Veleda's speech or sermon has to be performed on screen. The part that we read concludes:
"'Hoofs in heaven heavily ring. Lightning leaps, blazing lances. All the earth resounds with anger. Seas in surge smite the shores. Now will Nerha naught more suffer. Wrathful she rides to bring down Rome, the war gods with her, the wolves and ravens.'" (p. 556)
Whose gods are stronger? Virgil prophesied eternal empire for Rome - which perhaps she still has in the spiritual realm. The Classical and Biblical traditions converged. The New Testament was written in Greek. The Fourth Gospel identifies the prophesied Christ with the philosophical Logos. Although Moses and the prophets displaced Homer and the poets as inspired authorities on theology and morality, the Greeks remained the genesis, as it were, of secular literature. This comprehensive synthesis leaves us Northerners with our Eddas on the periphery of Eurasian civilization where the Time Patrol labours to keep us.
15 comments:
Though the actual conversion of large numbers to Christianity didn't take place until the 3rd century crisis.
Kaor, Mr. Stirling!
I would be a bit hesitant about minimizing too far how many early Catholics there were in the first two centuries AD. I think it's reasonable to think there were about 150,000 Christians in the Empire by Marcus Aurelius' time.
Ad astra! Sean
Sean: yes, 100-150K is reasonable. OTOH, note that the Roman Empire's population was around 70 million and that there were over a million Jews. Most early Christian converts were among those who'd been 'fellow-travelers' of the Jews, attracted to monotheism but not the complex religious laws of Judaism.
Kaor, Mr. Stirling!
I agree, the Jewish Diaspora helped to lay the foundations for the spread of Christianity. I get the impression Christians soon became fairly numerous in Asia Minor, the Levant, and Egypt. In the pars Occidens of the Empire Christians were most numerous in the larger cities, such as Rome and Carthage in those first two centuries.
Ad astra! Sean
Sean: yes, but you have to keep in mind that all large urban areas in the Roman Empire had negative population growth -- more deaths than births. It required a constant influx from the countryside just to maintain their population. So a religion confined to cities was in constant danger of extinction, because its adherents couldn't reproduce themselves.

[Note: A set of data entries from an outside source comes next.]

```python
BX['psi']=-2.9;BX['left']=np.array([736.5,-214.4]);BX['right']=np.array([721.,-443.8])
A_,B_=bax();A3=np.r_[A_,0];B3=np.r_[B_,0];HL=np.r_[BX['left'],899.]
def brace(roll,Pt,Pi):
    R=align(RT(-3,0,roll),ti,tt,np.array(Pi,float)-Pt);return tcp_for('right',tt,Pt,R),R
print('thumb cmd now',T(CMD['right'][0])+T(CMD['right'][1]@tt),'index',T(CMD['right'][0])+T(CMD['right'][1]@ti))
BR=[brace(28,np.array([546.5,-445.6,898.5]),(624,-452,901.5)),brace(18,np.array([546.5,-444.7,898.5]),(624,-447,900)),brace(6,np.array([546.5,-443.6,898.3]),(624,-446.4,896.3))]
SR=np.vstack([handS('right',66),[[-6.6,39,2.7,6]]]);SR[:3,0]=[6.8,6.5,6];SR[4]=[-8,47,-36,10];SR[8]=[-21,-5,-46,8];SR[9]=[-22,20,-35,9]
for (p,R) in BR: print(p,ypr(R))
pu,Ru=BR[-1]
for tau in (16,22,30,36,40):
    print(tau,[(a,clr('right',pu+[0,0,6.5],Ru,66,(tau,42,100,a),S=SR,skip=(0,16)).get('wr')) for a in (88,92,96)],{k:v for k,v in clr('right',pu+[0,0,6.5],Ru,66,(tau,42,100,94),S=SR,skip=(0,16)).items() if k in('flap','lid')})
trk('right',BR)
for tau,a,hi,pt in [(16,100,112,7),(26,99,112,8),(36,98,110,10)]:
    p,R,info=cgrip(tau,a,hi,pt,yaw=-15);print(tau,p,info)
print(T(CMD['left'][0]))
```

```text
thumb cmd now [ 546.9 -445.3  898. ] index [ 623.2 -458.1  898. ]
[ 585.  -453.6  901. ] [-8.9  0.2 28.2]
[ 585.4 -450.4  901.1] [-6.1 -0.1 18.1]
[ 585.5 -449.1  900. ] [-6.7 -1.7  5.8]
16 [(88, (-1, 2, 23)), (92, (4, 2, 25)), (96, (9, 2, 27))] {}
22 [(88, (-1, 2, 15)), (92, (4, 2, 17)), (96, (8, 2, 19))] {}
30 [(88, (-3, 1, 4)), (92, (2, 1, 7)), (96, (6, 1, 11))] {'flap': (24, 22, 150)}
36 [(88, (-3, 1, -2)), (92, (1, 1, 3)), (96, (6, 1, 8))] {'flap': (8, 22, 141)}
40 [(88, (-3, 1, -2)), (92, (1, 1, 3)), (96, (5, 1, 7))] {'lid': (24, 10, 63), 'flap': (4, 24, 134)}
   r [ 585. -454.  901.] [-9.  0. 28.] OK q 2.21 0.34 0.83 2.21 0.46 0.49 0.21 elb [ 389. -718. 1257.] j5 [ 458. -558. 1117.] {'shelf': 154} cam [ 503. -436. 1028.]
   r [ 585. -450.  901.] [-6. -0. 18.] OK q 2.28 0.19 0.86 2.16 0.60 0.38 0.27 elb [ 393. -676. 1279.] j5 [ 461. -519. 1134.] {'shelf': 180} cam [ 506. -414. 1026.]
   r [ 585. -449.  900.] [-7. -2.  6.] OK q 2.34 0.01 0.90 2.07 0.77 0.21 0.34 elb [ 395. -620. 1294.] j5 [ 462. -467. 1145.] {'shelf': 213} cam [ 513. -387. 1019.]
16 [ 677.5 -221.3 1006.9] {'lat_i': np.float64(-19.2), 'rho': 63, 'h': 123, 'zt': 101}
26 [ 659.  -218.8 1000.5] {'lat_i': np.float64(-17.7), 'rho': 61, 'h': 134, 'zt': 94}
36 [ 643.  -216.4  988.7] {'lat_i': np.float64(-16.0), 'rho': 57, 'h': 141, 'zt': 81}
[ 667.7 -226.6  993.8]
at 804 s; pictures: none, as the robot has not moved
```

Note that most pre-Christian religions were 'site-specific'; that is, they were limited to a particular ethnic and locational context. They traveled with the people who followed them, of course. Universalistic religions were a new development.
Buddhism and Zoroastrianism were potentially universalistic; Buddhism did spread by conversion, though it didn't -replace- previous faiths so much as interact with them. Note the mutual relations of Shinto and Buddhism in Japan, for example. The next wave of universalistic religions were more successful -- or less tolerant.
I think Harry's CROSSTIME TRAFFIC -- specifically the first book in the series, GUNPOWDER EMPIRE -- gives a likely outcome of the Roman Empire never falling and not having a 3rd-century crisis because 'Imperator Agrippa" (who lived longer, in that timeline) successfully incorporated Germania into the Empire. In it, various types of Christianity exist, but they never overwhelmed the other religions, which continue to exist as a melange.
NB: in that timeline, Europe and adjacent areas experiences roughly what China did -- periods of chaos, but mostly existing as a unitary state.
Kaor, Mr. Stirling!
I agree, inadequate medical knowledge and BAD hygiene made Roman cities death traps. Christianity survived in them not only because of natural reproduction but also because of converts from that influx of newcomers.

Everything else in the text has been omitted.